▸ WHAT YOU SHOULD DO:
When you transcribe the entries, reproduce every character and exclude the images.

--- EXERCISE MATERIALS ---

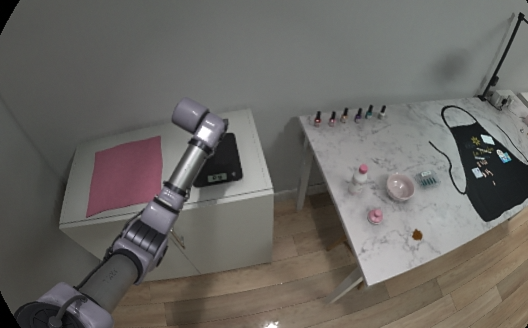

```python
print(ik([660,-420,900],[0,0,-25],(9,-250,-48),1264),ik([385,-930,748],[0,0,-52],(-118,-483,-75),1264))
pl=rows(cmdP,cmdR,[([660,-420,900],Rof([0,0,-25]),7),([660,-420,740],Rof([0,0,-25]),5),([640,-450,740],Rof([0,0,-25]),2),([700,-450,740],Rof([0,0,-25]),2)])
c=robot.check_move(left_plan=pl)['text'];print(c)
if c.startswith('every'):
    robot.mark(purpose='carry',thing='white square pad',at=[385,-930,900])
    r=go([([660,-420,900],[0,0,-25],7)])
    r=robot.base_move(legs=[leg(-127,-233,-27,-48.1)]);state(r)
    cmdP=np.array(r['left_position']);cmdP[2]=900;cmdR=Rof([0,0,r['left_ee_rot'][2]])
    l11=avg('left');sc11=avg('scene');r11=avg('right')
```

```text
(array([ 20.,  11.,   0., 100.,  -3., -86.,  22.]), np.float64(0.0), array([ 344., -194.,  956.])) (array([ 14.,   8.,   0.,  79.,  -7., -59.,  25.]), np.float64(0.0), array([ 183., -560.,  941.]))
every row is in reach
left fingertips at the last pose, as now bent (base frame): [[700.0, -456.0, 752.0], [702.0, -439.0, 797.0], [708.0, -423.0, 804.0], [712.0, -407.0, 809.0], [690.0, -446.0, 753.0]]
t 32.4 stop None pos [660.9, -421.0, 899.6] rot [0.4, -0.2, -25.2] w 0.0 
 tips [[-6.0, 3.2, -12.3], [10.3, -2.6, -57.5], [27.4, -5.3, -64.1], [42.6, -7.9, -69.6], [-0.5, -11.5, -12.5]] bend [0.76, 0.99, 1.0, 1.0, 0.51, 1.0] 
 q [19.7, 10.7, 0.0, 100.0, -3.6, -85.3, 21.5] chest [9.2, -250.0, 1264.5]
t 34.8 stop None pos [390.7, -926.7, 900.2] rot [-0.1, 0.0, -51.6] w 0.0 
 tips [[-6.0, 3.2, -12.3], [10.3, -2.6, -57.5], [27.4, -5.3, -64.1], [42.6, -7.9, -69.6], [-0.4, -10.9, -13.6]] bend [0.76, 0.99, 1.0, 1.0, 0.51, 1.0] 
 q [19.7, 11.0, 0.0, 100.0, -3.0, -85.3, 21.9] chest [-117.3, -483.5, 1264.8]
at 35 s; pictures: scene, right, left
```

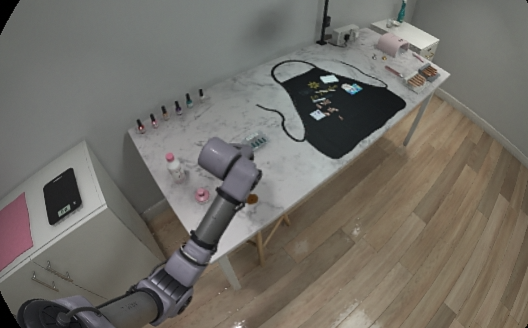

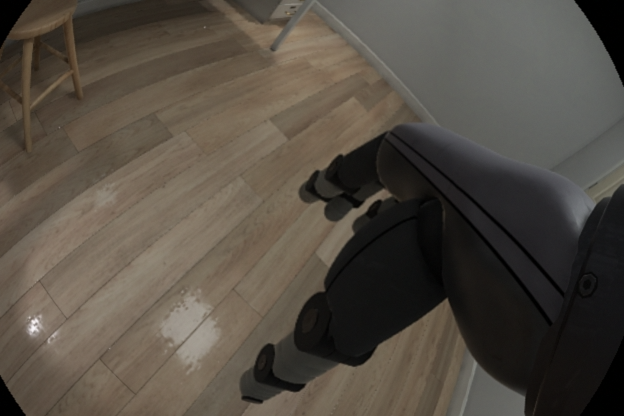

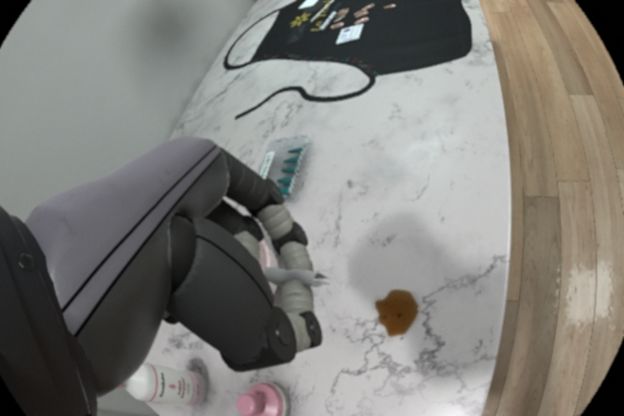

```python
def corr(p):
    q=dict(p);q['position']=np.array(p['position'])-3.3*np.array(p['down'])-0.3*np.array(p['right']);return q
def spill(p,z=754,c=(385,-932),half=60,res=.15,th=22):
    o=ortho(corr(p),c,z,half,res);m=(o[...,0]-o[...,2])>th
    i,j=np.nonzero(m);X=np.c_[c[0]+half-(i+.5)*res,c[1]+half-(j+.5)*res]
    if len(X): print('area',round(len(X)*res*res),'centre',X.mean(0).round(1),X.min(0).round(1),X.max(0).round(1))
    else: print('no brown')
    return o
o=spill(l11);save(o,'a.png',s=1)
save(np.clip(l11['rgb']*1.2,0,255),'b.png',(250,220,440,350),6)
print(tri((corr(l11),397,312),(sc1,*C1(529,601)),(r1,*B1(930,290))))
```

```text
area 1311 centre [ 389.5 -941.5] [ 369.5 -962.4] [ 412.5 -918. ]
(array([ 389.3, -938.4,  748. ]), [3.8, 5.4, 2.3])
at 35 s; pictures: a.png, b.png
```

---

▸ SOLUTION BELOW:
```python
print(ik([660,-420,900],[0,0,-25],(9,-250,-48),1264),ik([385,-930,748],[0,0,-52],(-118,-483,-75),1264))
pl=rows(cmdP,cmdR,[([660,-420,900],Rof([0,0,-25]),7),([660,-420,740],Rof([0,0,-25]),5),([640,-450,740],Rof([0,0,-25]),2),([700,-450,740],Rof([0,0,-25]),2)])
c=robot.check_move(left_plan=pl)['text'];print(c)
if c.startswith('every'):
    robot.mark(purpose='carry',thing='white square pad',at=[385,-930,900])
    r=go([([660,-420,900],[0,0,-25],7)])
    r=robot.base_move(legs=[leg(-127,-233,-27,-48.1)]);state(r)
    cmdP=np.array(r['left_position']);cmdP[2]=900;cmdR=Rof([0,0,r['left_ee_rot'][2]])
    l11=avg('left');sc11=avg('scene');r11=avg('right')
```

```text
(array([ 20.,  11.,   0., 100.,  -3., -86.,  22.]), np.float64(0.0), array([ 344., -194.,  956.])) (array([ 14.,   8.,   0.,  79.,  -7., -59.,  25.]), np.float64(0.0), array([ 183., -560.,  941.]))
every row is in reach
left fingertips at the last pose, as now bent (base frame): [[700.0, -456.0, 752.0], [702.0, -439.0, 797.0], [708.0, -423.0, 804.0], [712.0, -407.0, 809.0], [690.0, -446.0, 753.0]]
t 32.4 stop None pos [660.9, -421.0, 899.6] rot [0.4, -0.2, -25.2] w 0.0 
 tips [[-6.0, 3.2, -12.3], [10.3, -2.6, -57.5], [27.4, -5.3, -64.1], [42.6, -7.9, -69.6], [-0.5, -11.5, -12.5]] bend [0.76, 0.99, 1.0, 1.0, 0.51, 1.0] 
 q [19.7, 10.7, 0.0, 100.0, -3.6, -85.3, 21.5] chest [9.2, -250.0, 1264.5]
t 34.8 stop None pos [390.7, -926.7, 900.2] rot [-0.1, 0.0, -51.6] w 0.0 
 tips [[-6.0, 3.2, -12.3], [10.3, -2.6, -57.5], [27.4, -5.3, -64.1], [42.6, -7.9, -69.6], [-0.4, -10.9, -13.6]] bend [0.76, 0.99, 1.0, 1.0, 0.51, 1.0] 
 q [19.7, 11.0, 0.0, 100.0, -3.0, -85.3, 21.9] chest [-117.3, -483.5, 1264.8]
at 35 s; pictures: scene, right, left
```




```python
def corr(p):
    q=dict(p);q['position']=np.array(p['position'])-3.3*np.array(p['down'])-0.3*np.array(p['right']);return q
def spill(p,z=754,c=(385,-932),half=60,res=.15,th=22):
    o=ortho(corr(p),c,z,half,res);m=(o[...,0]-o[...,2])>th
    i,j=np.nonzero(m);X=np.c_[c[0]+half-(i+.5)*res,c[1]+half-(j+.5)*res]
    if len(X): print('area',round(len(X)*res*res),'centre',X.mean(0).round(1),X.min(0).round(1),X.max(0).round(1))
    else: print('no brown')
    return o
o=spill(l11);save(o,'a.png',s=1)
save(np.clip(l11['rgb']*1.2,0,255),'b.png',(250,220,440,350),6)
print(tri((corr(l11),397,312),(sc1,*C1(529,601)),(r1,*B1(930,290))))
```

```text
area 1311 centre [ 389.5 -941.5] [ 369.5 -962.4] [ 412.5 -918. ]
(array([ 389.3, -938.4,  748. ]), [3.8, 5.4, 2.3])
at 35 s; pictures: a.png, b.png
```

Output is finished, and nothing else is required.